汪辟疆的学生,南京大学唐代文史的泰山北斗程千帆教授。


通读文集全书,深感这位学者治学门庭的宏阔。他研究版本目录,又对杨守敬的《水经注疏》颇下一番功夫,写出几篇结实的考订文章;又研究汉魏古诗和唐人近体诗,他的几篇谈李商隐的文章,至今尚能给人启发,他在日记中说的“义山人地寒微,但知有知己之感,实无恩牛怨李之成见”,寥寥数语,明达透澈。不过我认为,文集中最好的还是论近代诗派的几篇,特别是《近代诗派与地域》及《光宣以来诗坛旁记》。六十年代时我在《中华文史论丛》上读到他的《论高密诗派》,觉得以这样的冷题目作如此细文章,真是高手,现在读到这两篇,益觉其大手笔。汪先生对清诗有通盘的考察,他独具只眼,认为清诗“以近代为极盛”,而这又与“世方多难”有关。
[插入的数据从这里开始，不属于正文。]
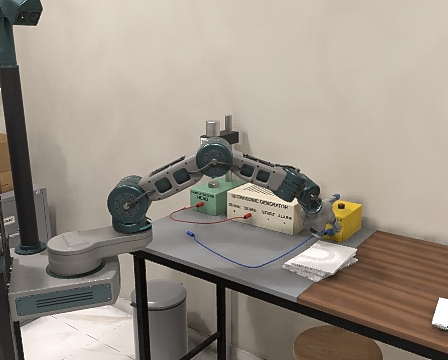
他特别深究于光宣五十年间的诗人与诗派,所举上百个诗家,列述其事迹与风格特点,真如数家珍。由于家世和交游的关系,汪先生与诗坛前辈及并世名家多有往还酬唱,因此不但他的记述确实可信,他的评论也充满韵味。光宣的诗坛是直接“五四”的,但我们研究“五四”诗歌,往往忽略其前承,似乎那时是石破天惊,忽然产生出白话诗来似的。汪先生这几篇文章,真可为当今研究者所取资。现在对这一阶段的诗歌能如此熟悉,而又具通识的,以笔者所见,也只有钱钟书先生和钱仲联先生两位了。


文集中所记近代诗派,不仅于文学研究者有益,且对研究近代社会与思想,都提供了不少真切生动的材料。如那位提倡“中学为体,西学为用”的张之洞,《光宣以来诗坛旁记》有记道:“文襄(张之洞谥)奖新学,而喜旧文。又一日见一某君拟作,顿足骂道:‘汝何用日本名词耶?’某曰:‘“名词”亦日本名词也。’遂不欢而散。”把这位“洋务”人物的面貌讽刺得入木三分。


程千帆先生是汪辟疆先生的学生,他在编录文集时也已届七十余高龄,但在后记中仍口口声声称老师如何如何。前辈风范,令人钦仰。中国近代学人,博洽者有之,专精者有之,由于种种社会原因,他们的著作多有散佚。学术界和出版界真应该组织些人力,逐步地将这些著作整理、编印出来。对于学术遗产,似也不应厚古而薄今。不少中国近代学者,在风雨飘摇、世路坎坷中,默默地著书作文,这些应该是我们民族文化积累的极有价值的一部分。